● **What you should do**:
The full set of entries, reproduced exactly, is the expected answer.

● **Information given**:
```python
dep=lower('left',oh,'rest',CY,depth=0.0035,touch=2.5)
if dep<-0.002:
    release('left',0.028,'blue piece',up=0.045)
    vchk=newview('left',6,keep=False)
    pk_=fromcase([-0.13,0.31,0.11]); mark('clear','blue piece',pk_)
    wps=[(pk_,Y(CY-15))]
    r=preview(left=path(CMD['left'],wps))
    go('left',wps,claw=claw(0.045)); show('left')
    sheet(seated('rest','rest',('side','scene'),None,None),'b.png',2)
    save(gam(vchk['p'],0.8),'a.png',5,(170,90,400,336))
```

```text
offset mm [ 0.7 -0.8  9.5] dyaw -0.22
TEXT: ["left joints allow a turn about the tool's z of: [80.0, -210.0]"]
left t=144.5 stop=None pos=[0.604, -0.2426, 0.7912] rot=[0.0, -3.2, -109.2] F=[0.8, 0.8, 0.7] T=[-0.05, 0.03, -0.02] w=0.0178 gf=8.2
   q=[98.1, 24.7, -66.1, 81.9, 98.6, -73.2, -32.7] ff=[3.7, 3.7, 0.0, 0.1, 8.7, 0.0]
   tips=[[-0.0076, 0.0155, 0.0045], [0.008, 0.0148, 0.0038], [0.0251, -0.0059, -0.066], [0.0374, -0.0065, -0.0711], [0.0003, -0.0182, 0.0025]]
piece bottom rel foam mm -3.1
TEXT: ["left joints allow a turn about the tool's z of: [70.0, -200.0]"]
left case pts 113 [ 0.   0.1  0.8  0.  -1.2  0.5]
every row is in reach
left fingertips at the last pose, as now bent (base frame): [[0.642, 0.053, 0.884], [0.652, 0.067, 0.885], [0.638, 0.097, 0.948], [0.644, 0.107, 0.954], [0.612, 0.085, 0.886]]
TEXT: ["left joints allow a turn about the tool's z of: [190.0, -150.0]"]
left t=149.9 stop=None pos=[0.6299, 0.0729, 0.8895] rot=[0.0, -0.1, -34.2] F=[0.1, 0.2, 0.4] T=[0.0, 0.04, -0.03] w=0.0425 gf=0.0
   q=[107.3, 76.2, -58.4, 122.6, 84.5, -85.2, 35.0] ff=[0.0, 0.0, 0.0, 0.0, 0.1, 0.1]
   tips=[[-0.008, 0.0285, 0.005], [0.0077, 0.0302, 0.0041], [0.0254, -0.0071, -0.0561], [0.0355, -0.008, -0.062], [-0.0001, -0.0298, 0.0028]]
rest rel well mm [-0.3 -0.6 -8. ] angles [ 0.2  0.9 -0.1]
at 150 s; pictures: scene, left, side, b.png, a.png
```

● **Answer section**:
```python
dep=lower('left',oh,'rest',CY,depth=0.0035,touch=2.5)
if dep<-0.002:
    release('left',0.028,'blue piece',up=0.045)
    vchk=newview('left',6,keep=False)
    pk_=fromcase([-0.13,0.31,0.11]); mark('clear','blue piece',pk_)
    wps=[(pk_,Y(CY-15))]
    r=preview(left=path(CMD['left'],wps))
    go('left',wps,claw=claw(0.045)); show('left')
    sheet(seated('rest','rest',('side','scene'),None,None),'b.png',2)
    save(gam(vchk['p'],0.8),'a.png',5,(170,90,400,336))
```

```text
offset mm [ 0.7 -0.8  9.5] dyaw -0.22
TEXT: ["left joints allow a turn about the tool's z of: [80.0, -210.0]"]
left t=144.5 stop=None pos=[0.604, -0.2426, 0.7912] rot=[0.0, -3.2, -109.2] F=[0.8, 0.8, 0.7] T=[-0.05, 0.03, -0.02] w=0.0178 gf=8.2
   q=[98.1, 24.7, -66.1, 81.9, 98.6, -73.2, -32.7] ff=[3.7, 3.7, 0.0, 0.1, 8.7, 0.0]
   tips=[[-0.0076, 0.0155, 0.0045], [0.008, 0.0148, 0.0038], [0.0251, -0.0059, -0.066], [0.0374, -0.0065, -0.0711], [0.0003, -0.0182, 0.0025]]
piece bottom rel foam mm -3.1
TEXT: ["left joints allow a turn about the tool's z of: [70.0, -200.0]"]
left case pts 113 [ 0.   0.1  0.8  0.  -1.2  0.5]
every row is in reach
left fingertips at the last pose, as now bent (base frame): [[0.642, 0.053, 0.884], [0.652, 0.067, 0.885], [0.638, 0.097, 0.948], [0.644, 0.107, 0.954], [0.612, 0.085, 0.886]]
TEXT: ["left joints allow a turn about the tool's z of: [190.0, -150.0]"]
left t=149.9 stop=None pos=[0.6299, 0.0729, 0.8895] rot=[0.0, -0.1, -34.2] F=[0.1, 0.2, 0.4] T=[0.0, 0.04, -0.03] w=0.0425 gf=0.0
   q=[107.3, 76.2, -58.4, 122.6, 84.5, -85.2, 35.0] ff=[0.0, 0.0, 0.0, 0.0, 0.1, 0.1]
   tips=[[-0.008, 0.0285, 0.005], [0.0077, 0.0302, 0.0041], [0.0254, -0.0071, -0.0561], [0.0355, -0.008, -0.062], [-0.0001, -0.0298, 0.0028]]
rest rel well mm [-0.3 -0.6 -8. ] angles [ 0.2  0.9 -0.1]
at 150 s; pictures: scene, left, side, b.png, a.png
```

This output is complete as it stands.